Despite the rhetoric against having a ‘soft’ attitude towards Pakistan, the BJP whenever they come to power pursue a different path towards the country’s western neighbour. When Prime Minister Narendra Modi landed in Lahore to greet Nawaz Sharif on his birthday, many were drawing a parallel on how Atal Bihari Vajpayee tried to have friendly relations with the country, which the Sangh Parivar often describes as an enemy.
But after Vajpayee’s 1999 Lahore bus trip, came the ill-fated Agra Summit in which negotiations broke down, putting bilateral relations in rough water.
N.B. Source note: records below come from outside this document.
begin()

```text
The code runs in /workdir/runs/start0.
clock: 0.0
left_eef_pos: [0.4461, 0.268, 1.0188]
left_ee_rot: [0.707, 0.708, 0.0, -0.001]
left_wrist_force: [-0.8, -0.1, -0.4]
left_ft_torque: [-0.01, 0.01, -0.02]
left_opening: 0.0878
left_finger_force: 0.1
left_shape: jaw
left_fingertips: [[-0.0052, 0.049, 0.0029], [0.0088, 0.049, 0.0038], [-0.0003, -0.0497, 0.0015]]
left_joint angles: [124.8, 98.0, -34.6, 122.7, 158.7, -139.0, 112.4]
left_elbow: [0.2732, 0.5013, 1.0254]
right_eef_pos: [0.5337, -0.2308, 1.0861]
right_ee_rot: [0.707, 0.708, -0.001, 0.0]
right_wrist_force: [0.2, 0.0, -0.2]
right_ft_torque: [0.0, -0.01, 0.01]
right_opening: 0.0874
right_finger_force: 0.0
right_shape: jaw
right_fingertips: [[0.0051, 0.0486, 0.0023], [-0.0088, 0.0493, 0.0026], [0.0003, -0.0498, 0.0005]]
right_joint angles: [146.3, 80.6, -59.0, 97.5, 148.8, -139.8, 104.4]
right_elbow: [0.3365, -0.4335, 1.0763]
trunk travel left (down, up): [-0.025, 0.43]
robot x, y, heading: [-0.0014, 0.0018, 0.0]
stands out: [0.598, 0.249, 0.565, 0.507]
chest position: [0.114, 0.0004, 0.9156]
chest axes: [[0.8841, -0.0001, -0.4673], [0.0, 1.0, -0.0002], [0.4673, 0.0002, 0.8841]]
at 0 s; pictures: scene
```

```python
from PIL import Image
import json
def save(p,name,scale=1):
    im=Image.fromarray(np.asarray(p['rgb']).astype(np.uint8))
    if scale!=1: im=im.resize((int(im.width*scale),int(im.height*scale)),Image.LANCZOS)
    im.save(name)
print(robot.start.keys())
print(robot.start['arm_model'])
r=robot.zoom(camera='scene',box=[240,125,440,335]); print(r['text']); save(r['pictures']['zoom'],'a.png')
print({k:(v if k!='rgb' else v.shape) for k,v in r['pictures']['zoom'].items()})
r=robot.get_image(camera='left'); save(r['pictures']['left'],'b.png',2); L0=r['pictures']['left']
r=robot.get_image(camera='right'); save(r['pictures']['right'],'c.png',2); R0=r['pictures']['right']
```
Now, will Pathankot turn out to be another Agra? However, Sharif is no Musharraf, and 2016 is not 2001. The message Pakistan sent after the deadly attack by terrorists on Pathankot and the Modi government’s considered reaction to it seem to herald a new chapter in the relations between the two countries.
In contrast to his earlier criticism of the previous UPA government’s soft policy on Pakistan, Modi started his rule with a difference in that he invited Sharif for his swearing-in ceremony. But the warmth did not last for long. Soon after, the Modi government took a stubborn stand in dealing with Pakistan by calling off talks when the Pak envoy decided to meet Hurriyat leaders.
The stand-off between the two countries continued until both the national security advisors met in Bangkok on 6 December. Following that, External Affairs Minister Sushma Swaraj also visited Islamabad and met Sharif.
Modi’s visit to Lahore on Christmas day, called a ‘surprise stop over’ although the Opposition derided it as ‘nothing more than an adventure’ was another step.
Modi reportedly said to his counterpart in Lahore — “Ab to aana jaana laga rahega (Now we will keep seeing each other more often).” Sharif later said, “The Indian prime minister came to Lahore and gave us his few hours. It is high time the countries put aside their hostilities. Goodwill gestures are the solution to many an ill.”
Foreign secretaries of both the nations decided to meet on 15 January to lay down a roadmap to continue the Comprehensive Bilateral Dialogue. However, within a week everything has changed with the Pathankot attack.
India demanded a “prompt and decisive action” against the perpetrators and provided “actionable intelligence” to reveal the role of Pak perpetrators. Also, India made it clear that the dialogue will go ahead only after Pakistan takes stern action against the perpetrators. For their part, Pakistan also responded in a better way than earlier. They constituted a top committee comprising intelligence, military and other top investigating officers. Just 36 hours before the scheduled FS level talks, they detained main suspects of the terror attack including Jaish-e-Mohammed founder Masood Azhar.
PK Hormis Tharakan, former chief of India’s external intelligence agency, the Research and Analysis Wing (RAW) says, “The government must have been aware of these often-tried tactics of terror groups when they initiated the dialogue process.
“Swaraj had also hinted that spoilers will attempt to derail the process. Apart from terrorism, both countries are now trying to start comprehensive dialogues involving trade and other issues, which the terrorists want to stall. Then the government’s natural instinct should be to take forward the dialogue.”
The first such recognised armed provocation was the Kargil conflict which followed the 1999 Lahore meet between Vajpayee and Sharif. Dibyesh Anand, associate professor at Westminster University says, “Non-state actors, apparently funded and supported by Pakistan for its proxy wars in Afghanistan and Kashmir in the past, feel anxious with the efforts put forward by the Pakistani government to normalise relations with neighbours and would want conflict to continue so that they continue to operate with impunity.”
Just two weeks after the FS’s visit to Pakistan as part of the SAARC meet, they attacked Samba and Kathua in Jammu. Similarly just after Modi and Sharif’s meet at Ufa in Russia, there was an attack in Gurdaspur. But this time India and Pakistan seem to be determined not to allow the terrorists groups to usurp the agenda. Also, Washington’s pressure on both the countries to go ahead with the talks also kept New Delhi and Pakistan away from aggressive behaviour in the time of crisis. The talks initiated by the US on Taliban in Afganistan have also influenced Indo-Pak relations.